Violeta, you’ve said that the title and cover of The Broken Woman Diaries draws from roots in Aztec mythology and the goddess Coyolxauhqui as well as Simone de Beauvoir’s Broken Woman. How did you first decide to incorporate these into The Broken Woman Diaries and what role does heritage play in your poetry?

Violeta: I have been writing since I was a child and I already had a book out in Mexico City, but The Broken Woman Diaries really feels like my debut poetry collection, because it was the first time I had written without fear of being escandalosa. Sandra Cisneros' Loose Woman poetry collection and Gloria Anzaldúa's Borderlands/La frontera guided me in writing with my two heritages and tongues, both of which have been inscribed into my body since I was a baby, one by my mother, the other one by my father. I have two native languages, and my attachment for them is equally strong. I was not born with a single heritage, and it was my duty to honor my father tongue, English, which was the language I spoke to my father in Mexico City until I was 14 years old, the language in which he read to me my bedtime stories and that later became the literature that most influenced me. In a sense it could be said I was raised half Chicana, reading mostly American and Mexican literature, and pretty much world literature written in English, so I always felt part of that conversation. It was kind of a secret language my dad and I used to speak about my monolingual Spanish speaking family on my mum's side when they were in the same room and we didn't want them to hear us. A secret code in which I could say whatever I wanted, felt fully free to write without the censorship of the Mexican state authorities. This is something the Chicanas have excelled at, sticking out their tongue at misogynistic catholic gender scripts and rewriting the Mexican (and American) literary tradition, creating a version of oversexed, naughty, irreverent, hedonistic women.

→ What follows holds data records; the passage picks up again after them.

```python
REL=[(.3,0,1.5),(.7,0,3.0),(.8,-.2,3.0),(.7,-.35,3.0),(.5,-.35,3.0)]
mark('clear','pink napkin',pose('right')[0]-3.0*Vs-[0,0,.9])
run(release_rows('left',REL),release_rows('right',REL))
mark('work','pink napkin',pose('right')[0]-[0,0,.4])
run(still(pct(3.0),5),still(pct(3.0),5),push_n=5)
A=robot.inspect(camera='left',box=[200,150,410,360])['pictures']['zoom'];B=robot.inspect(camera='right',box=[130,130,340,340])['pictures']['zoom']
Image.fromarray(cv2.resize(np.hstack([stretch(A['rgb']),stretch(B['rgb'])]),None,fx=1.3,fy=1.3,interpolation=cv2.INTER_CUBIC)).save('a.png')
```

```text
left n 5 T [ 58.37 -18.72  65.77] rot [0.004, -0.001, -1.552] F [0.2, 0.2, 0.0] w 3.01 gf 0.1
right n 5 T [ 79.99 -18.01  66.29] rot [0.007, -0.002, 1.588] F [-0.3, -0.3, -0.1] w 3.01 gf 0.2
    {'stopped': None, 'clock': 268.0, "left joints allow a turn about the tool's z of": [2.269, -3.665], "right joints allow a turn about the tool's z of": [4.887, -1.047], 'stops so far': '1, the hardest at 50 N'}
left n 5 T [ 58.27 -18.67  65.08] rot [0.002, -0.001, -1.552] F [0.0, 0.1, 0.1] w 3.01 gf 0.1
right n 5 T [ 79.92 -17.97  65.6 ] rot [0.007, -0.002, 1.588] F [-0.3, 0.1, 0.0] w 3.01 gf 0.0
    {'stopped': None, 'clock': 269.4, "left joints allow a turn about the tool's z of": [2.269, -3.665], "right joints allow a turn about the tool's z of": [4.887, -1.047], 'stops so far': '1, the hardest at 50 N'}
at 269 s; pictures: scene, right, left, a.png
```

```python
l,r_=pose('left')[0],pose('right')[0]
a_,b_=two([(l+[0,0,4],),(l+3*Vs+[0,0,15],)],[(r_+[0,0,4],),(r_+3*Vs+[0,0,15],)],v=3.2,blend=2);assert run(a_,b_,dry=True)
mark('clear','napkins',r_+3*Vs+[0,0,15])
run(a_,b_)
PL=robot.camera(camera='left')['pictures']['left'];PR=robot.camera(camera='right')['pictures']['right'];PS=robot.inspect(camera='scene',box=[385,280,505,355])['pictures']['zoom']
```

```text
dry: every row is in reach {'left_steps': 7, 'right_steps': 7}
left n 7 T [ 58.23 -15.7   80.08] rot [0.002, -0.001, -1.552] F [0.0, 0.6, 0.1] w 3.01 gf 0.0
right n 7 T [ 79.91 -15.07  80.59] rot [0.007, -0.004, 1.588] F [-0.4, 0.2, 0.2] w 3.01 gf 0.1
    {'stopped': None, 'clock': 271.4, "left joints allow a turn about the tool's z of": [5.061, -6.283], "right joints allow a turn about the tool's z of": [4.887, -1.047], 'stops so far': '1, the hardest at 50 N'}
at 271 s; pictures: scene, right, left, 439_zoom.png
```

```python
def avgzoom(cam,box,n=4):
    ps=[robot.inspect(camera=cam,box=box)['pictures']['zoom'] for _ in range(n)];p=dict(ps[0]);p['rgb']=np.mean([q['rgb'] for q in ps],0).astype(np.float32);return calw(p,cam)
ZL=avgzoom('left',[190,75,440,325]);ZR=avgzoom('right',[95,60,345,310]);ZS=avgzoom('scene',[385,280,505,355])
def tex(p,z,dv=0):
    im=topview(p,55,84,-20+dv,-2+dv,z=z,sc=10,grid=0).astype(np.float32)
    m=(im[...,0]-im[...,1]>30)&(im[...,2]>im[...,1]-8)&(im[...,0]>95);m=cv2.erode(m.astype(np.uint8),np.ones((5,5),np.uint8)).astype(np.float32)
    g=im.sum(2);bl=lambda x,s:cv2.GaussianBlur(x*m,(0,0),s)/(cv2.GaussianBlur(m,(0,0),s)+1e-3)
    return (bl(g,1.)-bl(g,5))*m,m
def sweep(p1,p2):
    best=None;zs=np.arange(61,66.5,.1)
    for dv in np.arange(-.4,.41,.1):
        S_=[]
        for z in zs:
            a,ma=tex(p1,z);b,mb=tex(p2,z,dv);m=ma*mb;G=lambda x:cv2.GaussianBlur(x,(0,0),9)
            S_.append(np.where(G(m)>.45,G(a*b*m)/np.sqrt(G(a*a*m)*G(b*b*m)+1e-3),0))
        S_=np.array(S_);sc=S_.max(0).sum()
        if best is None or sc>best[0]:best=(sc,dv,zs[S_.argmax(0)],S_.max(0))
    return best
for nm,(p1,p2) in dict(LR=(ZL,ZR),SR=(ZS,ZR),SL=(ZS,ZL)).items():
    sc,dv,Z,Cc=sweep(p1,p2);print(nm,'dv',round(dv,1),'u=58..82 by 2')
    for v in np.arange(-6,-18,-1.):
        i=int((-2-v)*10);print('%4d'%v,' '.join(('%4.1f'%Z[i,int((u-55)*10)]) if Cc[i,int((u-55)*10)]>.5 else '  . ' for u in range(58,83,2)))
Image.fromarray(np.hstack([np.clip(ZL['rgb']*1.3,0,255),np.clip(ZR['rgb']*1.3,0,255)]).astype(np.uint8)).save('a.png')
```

I needed that to breathe, to become whole as an artist, to push the limits of the way female sexuality was written about in Mexico while I was growing up there.

Manuel, you’ve described poetry as a “sister to music.” How would you describe the rhythm and melody of your works? Have they changed over time?

Manuel: Yes, they have. And they will continue changing over time. My poems have become shorter, more precise, and somehow slower. I can see my past work and smile, but I wouldn’t be able to write those poems today. My inner rhythm and some of my interests have changed.

Manuel, your published writings have spanned continents, from Before the mystery published in El Salvador to being printed in Angola’s Jornal de Angola. Describe how that experience has been sharing your writing across countries and cultures.

Manuel: I have been lucky to find readers, publishers and translators in places I have never visited. My poetry has been in more places than myself, and I consider that lucky. It is a humbling, surprising experience. People's interest in the things I write in solitude, is always unexpected.